SELBSTSTÄNDIGER STREIK BEI FORD IN KÖLN!

Prolet 20.11.2003 18:51 Themen: Globalisierung Soziale Kämpfe
lest selber
Zweieinhalb Tage, vom 17.11. abends bis zum 20.11. morgens, streikten 1.100 Kolleginnen und Kollegen des Ford-Werkzeugbaus in Köln selbständig. Seit Wochen werden sie mit Gerüchten über die Schließung des Werkzeugbaus und die Vernichtung Hunderter Arbeitsplätze hingehalten. Bereits am 29.10. protestierte die Frühschicht mit einem einstündigen Warnstreik gegen die Pläne der Geschäftsleitung. Im belgischen Ford-Werk in Genk kam es Anfang Oktober zu Streiks gegen die geplante Vernichtung von 3.000 Arbeitsplätzen.

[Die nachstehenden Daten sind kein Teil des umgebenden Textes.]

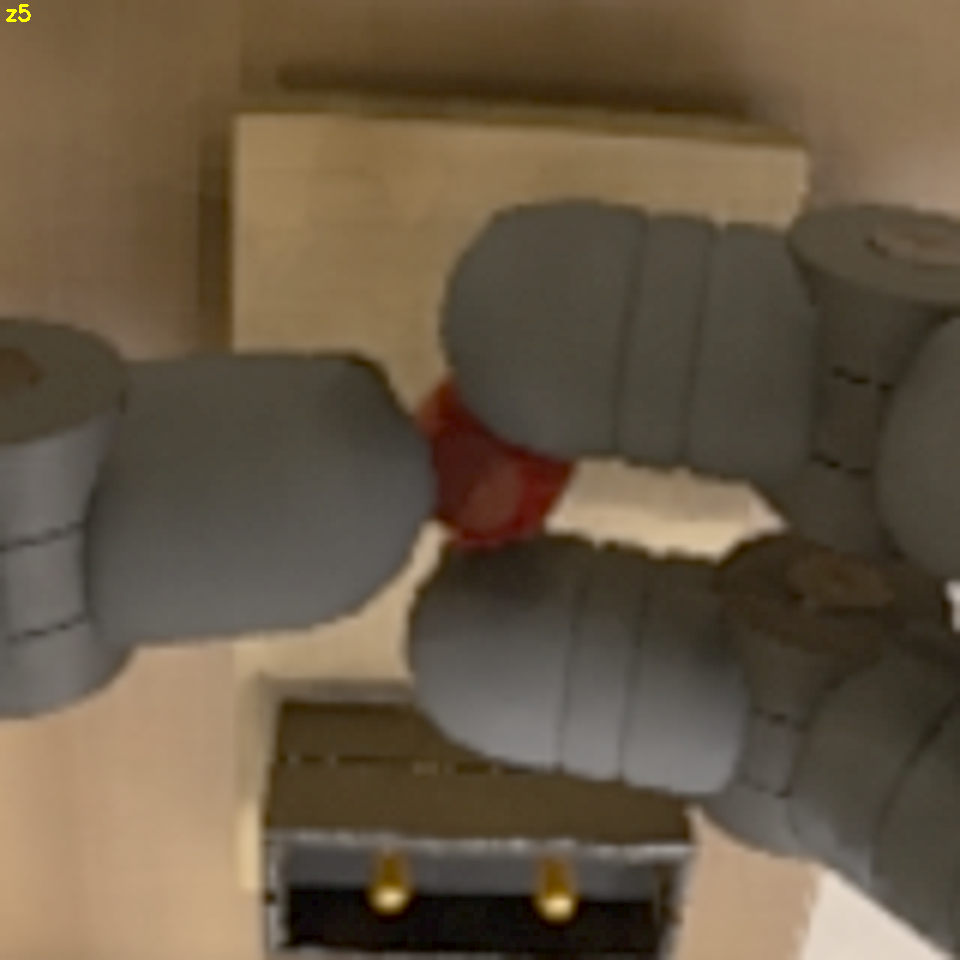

Nachdem nun am Montagabend durchsickerte, dass möglicherweise der gesamte Werkzeugbau geschlossen werden soll, stellten als erstes die Kollegen im Werkzeugmaschinenpark die Maschinen ab. Bei einer Versammlung am nächsten Morgen musste der leitende Manager des Werkzeugbaus vom Werkschutz "in Sicherheit" gebracht werden. Bis 9.00 Uhr legten am Dienstag beide Hallen (Z1 und Z2) des Werkzeugbaus komplett die Arbeit nieder. Ein weiterer Bereichsmanager musste ebenfalls abgesetzt werden, weil die aufgebrachten Werkzeugmacher darauf bestanden. Schließlich eilte Ford-Europa-Chef Lewis Booth herbei, um direkt mit den Kollegen und ihren Vertretern zu verhandeln. Erst nachdem die Geschäftsleitung ausdrücklich zusagte, dass bis Jahresende keiner der geplanten 585 Kollegen entlassen werde und bis dahin weitere Verhandlungen geführt würden, beendeten die Werkzeugmacher nach der Nachtschicht am Donnerstagmorgen ihren Streik.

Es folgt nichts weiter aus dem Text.